UK-based financial broker NEX Group reported higher profit for the year to March, but said that trading activity since the start of the year had remained subdued due to low volatility sending its shares down 1.5 percent.
The company, which matches buyers and sellers of bonds, swaps and currencies, said its trading operating profit from continuing operations rose 4 percent to 145 million pounds in the year ended March 31.
Revenue from continuing operations increased by 18 percent to 543 million pounds, said NEX, which was known as ICAP before it sold its voice broking business to TP ICAP last year.
Interdealer brokers benefited last year from increased market volatility after unexpected outcomes in global politics, such as Donald Trump's victory in the U.S. presidential election and Britain's decision to leave the European Union.
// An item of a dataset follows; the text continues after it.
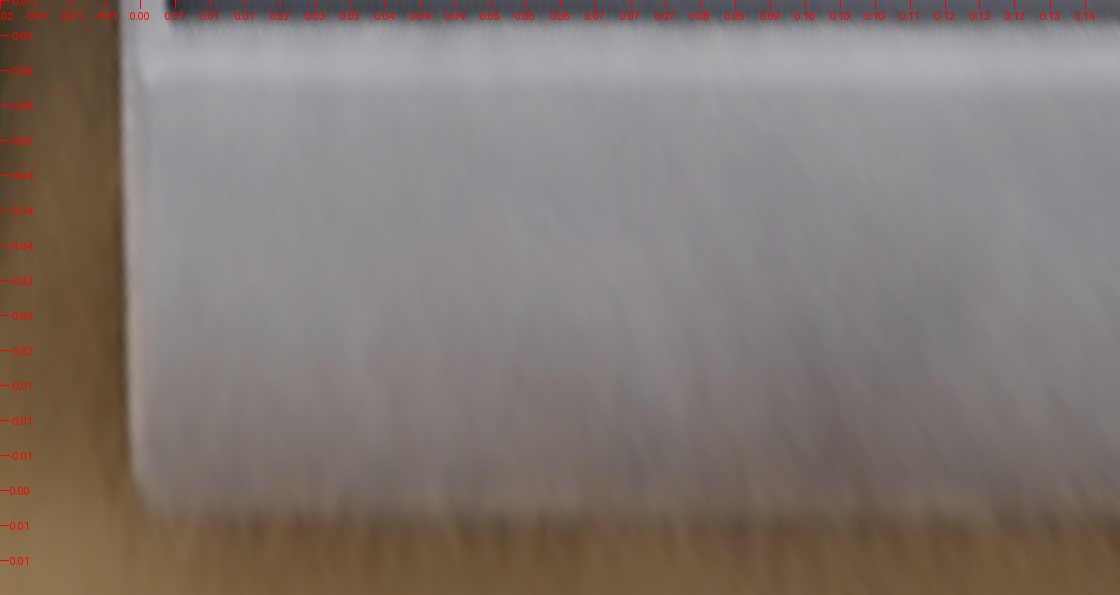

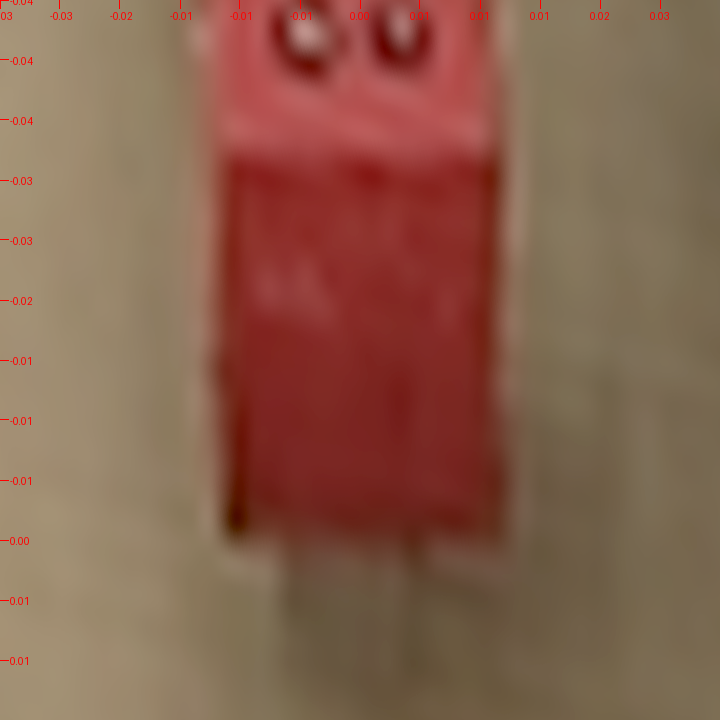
However, the wider sector has long struggled with declining volumes, hit by regulation designed to rein in the riskier trading activities of traditional investment bank clients.
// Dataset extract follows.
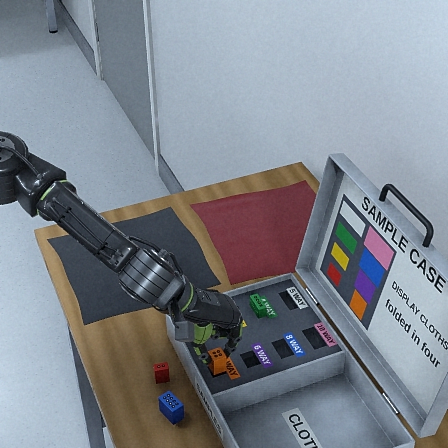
"Our performance remains strong in a tough market environment," Chief Executive Michael Spencer said in a statement on Monday.
NEX cited benefits from an increase in trading in NEX Optimisation, its post-trade and information services operation, and NEX Markets, its electronic trading platform for fixed income markets and electronic FX trading business.
Financial market volatility has fallen to historic lows in recent months, despite global and political uncertainty, which NEX said was translating into relatively light trading volumes.
The company said it would continue to invest in new products and continue with its efficiency programme, with the aim of increasing divisional operating margins to at least 40 percent.
NEX shares were down 1.5 percent at 590 pence at 0709 GMT. The stock was the second largest percentage loser on London's FTSE midcap index.